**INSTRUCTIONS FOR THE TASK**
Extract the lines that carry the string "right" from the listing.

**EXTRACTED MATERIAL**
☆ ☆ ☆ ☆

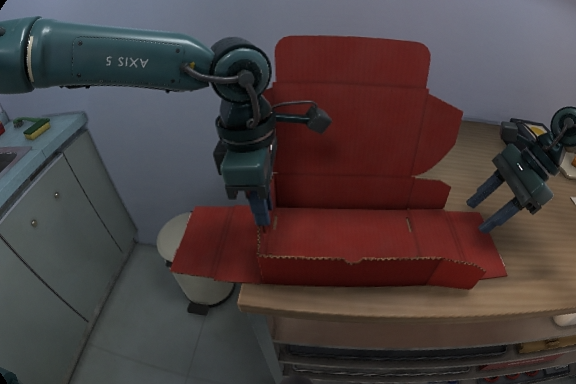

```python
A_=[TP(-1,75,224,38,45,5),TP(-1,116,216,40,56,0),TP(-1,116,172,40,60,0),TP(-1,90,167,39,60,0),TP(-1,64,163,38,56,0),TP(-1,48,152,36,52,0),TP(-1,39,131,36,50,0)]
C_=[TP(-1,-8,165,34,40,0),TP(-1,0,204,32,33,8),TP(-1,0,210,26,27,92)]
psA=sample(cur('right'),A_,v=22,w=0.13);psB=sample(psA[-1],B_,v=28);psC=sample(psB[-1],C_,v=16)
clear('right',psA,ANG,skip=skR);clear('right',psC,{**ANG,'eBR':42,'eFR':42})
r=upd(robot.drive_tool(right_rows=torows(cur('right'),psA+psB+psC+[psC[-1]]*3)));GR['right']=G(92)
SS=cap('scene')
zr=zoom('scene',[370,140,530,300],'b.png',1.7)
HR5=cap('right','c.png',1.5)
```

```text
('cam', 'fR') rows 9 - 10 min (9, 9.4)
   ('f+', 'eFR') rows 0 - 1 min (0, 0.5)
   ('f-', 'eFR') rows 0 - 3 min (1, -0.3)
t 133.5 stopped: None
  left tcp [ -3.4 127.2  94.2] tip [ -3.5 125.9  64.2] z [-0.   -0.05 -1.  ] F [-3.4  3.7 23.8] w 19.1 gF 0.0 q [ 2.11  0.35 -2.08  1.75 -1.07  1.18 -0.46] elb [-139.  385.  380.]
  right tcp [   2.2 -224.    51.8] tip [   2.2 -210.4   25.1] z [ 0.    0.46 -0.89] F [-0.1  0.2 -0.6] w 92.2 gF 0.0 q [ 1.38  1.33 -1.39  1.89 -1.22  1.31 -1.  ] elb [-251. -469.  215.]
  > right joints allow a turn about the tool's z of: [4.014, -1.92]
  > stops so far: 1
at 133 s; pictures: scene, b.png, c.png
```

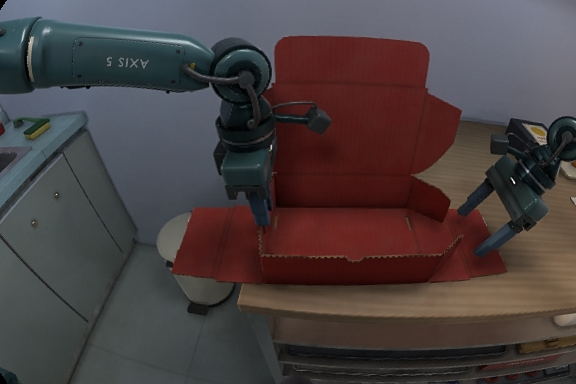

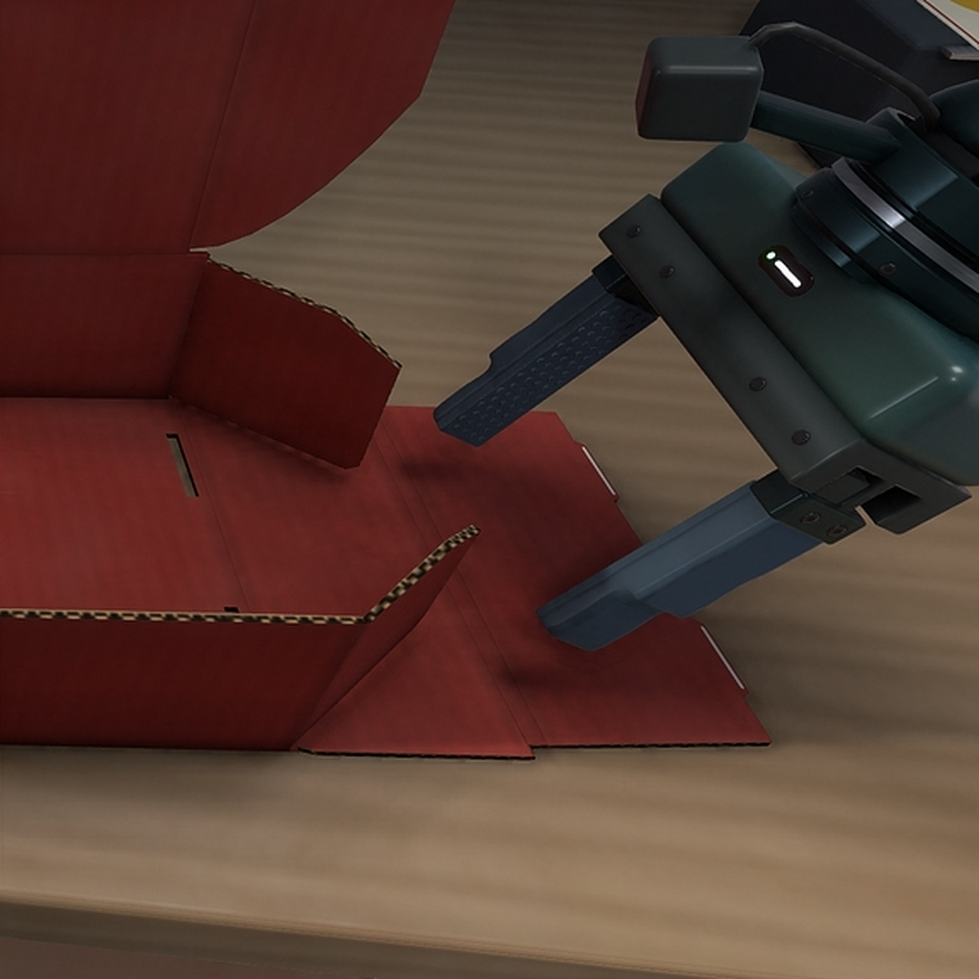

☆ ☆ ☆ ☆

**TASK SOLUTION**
psA=sample(cur('right'),A_,v=22,w=0.13);psB=sample(psA[-1],B_,v=28);psC=sample(psB[-1],C_,v=16)
clear('right',psA,ANG,skip=skR);clear('right',psC,{**ANG,'eBR':42,'eFR':42})
r=upd(robot.drive_tool(right_rows=torows(cur('right'),psA+psB+psC+[psC[-1]]*3)));GR['right']=G(92)
HR5=cap('right','c.png',1.5)
  right tcp [   2.2 -224.    51.8] tip [   2.2 -210.4   25.1] z [ 0.    0.46 -0.89] F [-0.1  0.2 -0.6] w 92.2 gF 0.0 q [ 1.38  1.33 -1.39  1.89 -1.22  1.31 -1.  ] elb [-251. -469.  215.]
  > right joints allow a turn about the tool's z of: [4.014, -1.92]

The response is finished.